Step 2: Insert 'ap' into the trie

root -> a* -> p* (end of word)
 ↑

Why: Add second word, mark end at 'p'

Step 3: Insert 'app' into the trie

root -> a* -> p* -> p* (end of word)
 ↑

Why: Add third word, mark end at second 'p'

Step 4: Insert 'appl' into the trie

root -> a* -> p* -> p* -> l* (end of word)
 ↑

Why: Add fourth word, mark end at 'l'

Step 5: Insert 'apple' into the trie

root -> a* -> p* -> p* -> l* -> e* (end of word)
 ↑

Why: Add fifth word, mark end at 'e'

Step 6: Insert 'apply' into the trie

root -> a* -> p* -> p* -> l* -> y* (end of word)
 ↑

Why: Add sixth word, mark end at 'y'

Step 7: Search for longest word where all prefixes are words

Check 'a', 'ap', 'app', 'appl', 'apple', 'apply' prefixes

Why: We verify each prefix is a word to find the longest valid word

Step 8: Choose 'apple' as longest valid word

Longest word: apple

Why: All prefixes of 'apple' exist as words. 'apply' also qualifies (all prefixes including 'appl' are words), but 'apple' is lexicographically smaller

Result:

root -> a* -> p* -> p* -> l* -> e* (apple)
Longest word: apple

Annotated Code

DSA Javascript

class TrieNode {
  constructor() {
    this.children = new Map();
    this.isWord = false;
  }
}

class Trie {
  constructor() {
    this.root = new TrieNode();
  }

  insert(word) {
    let node = this.root;
    for (const char of word) {
      if (!node.children.has(char)) {
        node.children.set(char, new TrieNode());
      }
      node = node.children.get(char);
    }
    node.isWord = true;
  }

  longestWord() {
    let result = "";
    const dfs = (node, path) => {
      if (node !== this.root && !node.isWord) return;
      if (path.length > result.length || (path.length === result.length && path < result)) {
        result = path;
      }
      for (const [char, child] of [...node.children.entries()].sort((a, b) => a[0].localeCompare(b[0]))) {
        dfs(child, path + char);
      }
    };
    dfs(this.root, "");
    return result;
  }
}

const words = ["a", "app", "ap", "apply", "apple", "appl"];
const trie = new Trie();
for (const word of words) {
  trie.insert(word);
}
console.log(trie.longestWord());

if (!node.children.has(char)) { node.children.set(char, new TrieNode()); }

Create new child node if character path does not exist

node = node.children.get(char);

Advance node pointer to child node for current character

node.isWord = true;

Mark current node as end of a valid word

if (node !== this.root && !node.isWord) return;

Stop DFS if current node is not root and not end of a word (prefix invalid)

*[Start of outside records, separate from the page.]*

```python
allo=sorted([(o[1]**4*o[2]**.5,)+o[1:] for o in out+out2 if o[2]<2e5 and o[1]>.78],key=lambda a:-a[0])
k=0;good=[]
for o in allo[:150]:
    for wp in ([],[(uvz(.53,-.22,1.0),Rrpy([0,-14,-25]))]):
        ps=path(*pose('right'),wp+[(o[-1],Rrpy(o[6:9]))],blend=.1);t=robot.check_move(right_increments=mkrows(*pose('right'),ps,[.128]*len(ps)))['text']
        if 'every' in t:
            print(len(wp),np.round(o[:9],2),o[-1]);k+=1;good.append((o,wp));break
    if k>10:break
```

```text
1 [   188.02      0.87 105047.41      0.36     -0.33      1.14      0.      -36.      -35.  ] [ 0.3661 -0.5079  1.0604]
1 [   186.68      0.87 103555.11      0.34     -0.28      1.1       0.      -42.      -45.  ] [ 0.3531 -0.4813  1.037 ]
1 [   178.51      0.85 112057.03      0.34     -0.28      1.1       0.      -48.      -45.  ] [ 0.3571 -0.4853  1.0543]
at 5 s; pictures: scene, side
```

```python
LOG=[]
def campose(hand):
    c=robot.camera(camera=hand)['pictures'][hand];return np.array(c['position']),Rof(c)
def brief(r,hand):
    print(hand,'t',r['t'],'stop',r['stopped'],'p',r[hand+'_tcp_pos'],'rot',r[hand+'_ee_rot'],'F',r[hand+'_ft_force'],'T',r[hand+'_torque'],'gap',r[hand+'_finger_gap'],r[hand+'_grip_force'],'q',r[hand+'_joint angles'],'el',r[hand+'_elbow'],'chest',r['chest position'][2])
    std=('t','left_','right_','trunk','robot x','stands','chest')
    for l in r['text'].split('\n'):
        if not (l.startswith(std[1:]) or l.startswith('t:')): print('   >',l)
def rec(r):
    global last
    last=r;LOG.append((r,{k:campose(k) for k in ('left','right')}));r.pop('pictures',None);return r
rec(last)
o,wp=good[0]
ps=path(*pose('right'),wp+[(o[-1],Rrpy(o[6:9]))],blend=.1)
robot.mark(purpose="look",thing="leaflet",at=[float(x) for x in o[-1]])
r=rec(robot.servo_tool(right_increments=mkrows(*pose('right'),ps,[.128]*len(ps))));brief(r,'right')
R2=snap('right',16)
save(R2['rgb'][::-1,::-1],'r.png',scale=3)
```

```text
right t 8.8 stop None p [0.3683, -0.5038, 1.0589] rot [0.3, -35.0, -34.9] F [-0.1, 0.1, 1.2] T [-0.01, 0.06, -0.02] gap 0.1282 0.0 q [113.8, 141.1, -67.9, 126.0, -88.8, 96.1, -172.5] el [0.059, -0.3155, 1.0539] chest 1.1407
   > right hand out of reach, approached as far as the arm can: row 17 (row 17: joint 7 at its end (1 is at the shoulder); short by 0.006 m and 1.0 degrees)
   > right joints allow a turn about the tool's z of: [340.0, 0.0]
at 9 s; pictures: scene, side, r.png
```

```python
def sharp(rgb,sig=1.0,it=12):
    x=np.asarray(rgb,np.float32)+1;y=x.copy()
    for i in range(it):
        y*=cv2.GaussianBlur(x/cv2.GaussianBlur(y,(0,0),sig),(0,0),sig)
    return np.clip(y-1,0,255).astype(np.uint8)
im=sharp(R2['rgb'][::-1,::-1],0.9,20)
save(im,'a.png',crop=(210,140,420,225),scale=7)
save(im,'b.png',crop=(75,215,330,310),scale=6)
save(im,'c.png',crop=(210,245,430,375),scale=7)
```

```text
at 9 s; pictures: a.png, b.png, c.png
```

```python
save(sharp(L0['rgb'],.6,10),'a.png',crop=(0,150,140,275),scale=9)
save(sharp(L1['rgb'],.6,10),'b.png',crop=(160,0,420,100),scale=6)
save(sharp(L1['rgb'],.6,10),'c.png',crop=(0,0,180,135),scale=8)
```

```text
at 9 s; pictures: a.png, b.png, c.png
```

if (path.length > result.length || (path.length === result.length && path < result)) { result = path; }

Update longest word if current path is longer or lex smaller if equal length

for (const [char, child] of [...node.children.entries()].sort((a, b) => a[0].localeCompare(b[0]))) { dfs(child, path + char); }

Traverse children in alphabetical order to ensure lex order

OutputSuccess

apple

Complexity Analysis

Time: O(N * L) because we insert N words each of length L and DFS visits nodes once

Space: O(N * L) for trie storage of all words' characters

vs Alternative: Compared to sorting and checking prefixes in array (O(N log N * L)), trie offers efficient prefix checks

Edge Cases

Empty word list

Returns empty string as no words exist

DSA Javascript

if (node !== this.root && !node.isWord) return;

Words with single character only

Returns the lex smallest single character word

DSA Javascript

if (path.length > result.length || (path.length === result.length && path < result)) { result = path; }

Words where some prefixes are missing

Skips words whose prefixes are not marked as words in trie

DSA Javascript

if (node !== this.root && !node.isWord) return;

When to Use This Pattern

When asked to find the longest word with all prefixes present, use a trie to efficiently check prefixes and find the answer.

Common Mistakes

Mistake: Not checking if each prefix is a word before continuing DFS
Fix: Add condition to stop DFS if current node is not end of a word

Mistake: Not sorting children during DFS causing incorrect lex order
Fix: Sort children keys before DFS to ensure lexicographical order

Summary

Build a trie and find the longest word where every prefix is also a word.

Use when you need to find words with all prefixes present efficiently.

The key is to stop exploring paths where prefixes are not valid words.